Exchange traded funds that track rate sensitive sectors, such as utilities and real estate investment trusts, are under pressure as the ongoing bond rout pushed Treasury yields to their highest level in four months.

Yields on benchmark 10-year Treasury notes are not hovering around 1.86% after rising 22 basis points since the start of the month.

“You have more and more signs of an upward trend in inflation, and this is one risk that markets are not pricing,” Franck Dixmier, global head of fixed income at Allianz Global Investors, told the Wall Street Journal.

Bonds are sensitive to inflationary pressures as rising consumer prices make both the income and principle worth less over time.

The improving economy has also fueled expectations for a Federal Reserve interest rate hike in its upcoming December meeting.

“People are starting to look at interest rates and where they are, and they are getting a little nervous,” Charles Comiskey, head of Treasury trading in New York at Bank of Nova Scotia, told Bloomberg. “What you are seeing is what you haven’t seen in some time – lower pricing is attracting selling.”

Consequently, with yields rising, more rate sensitive market sectors are beginning to weaken.

On Thursday, the Vanguard REIT ETF (NYSEArca: VNQ) fell 2.5%, SPDR Dow Jones REIT ETF (NYSEArca: RWR) dropped 2.4% and iShares Dow Jones US Real Estate Index Fund (NYSEArca: IYR) declined 2.2%.

[related_stories]

REITs, which are traditionally popular for their attractive dividend yields, have been under pressure as improved U.S. economic data fueled inflationary pressures and speculation of a pending Federal Reserve interest rate hike. When interest rates rise, REITs’ interest payments go up, so the companies have less cash flow available for dividends. The high dividends in REITs are attractive in a low-rate environment but are less enticing once safer Treasuries show higher rates.
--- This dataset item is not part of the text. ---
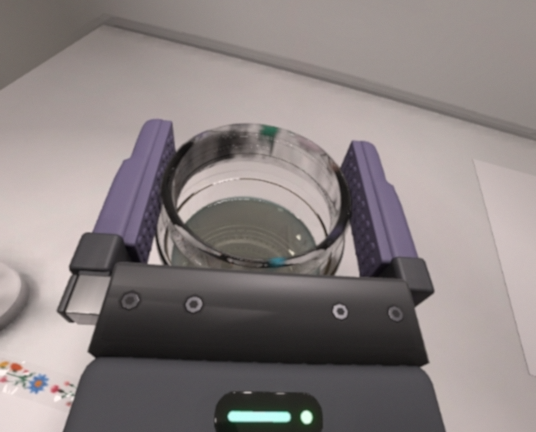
Meanwhile, the Utilities Select Sector SPDR (NYSEArca: XLU) decreased 0.8%, Vanguard Utilities ETF (NYSEArca: VPU) was down 0.6% and First Trust Utilities AlphaDEX Fund (NYSEArca: FXU) was 0.6% lower on Thursday.

The bond-esque utilities sector has also weakened alongside the fixed-income market as Treasury yields rose on the Fed outlook and inflationary pressures. Once the Fed eventually hikes interest rates, the higher rates will make fixed-income instruments more attractive on a relative basis, and bond-like equities, like utilities, less enticing. Consequently, utilities may remain flat or underperform other segments of the equities market once rates start ticking higher.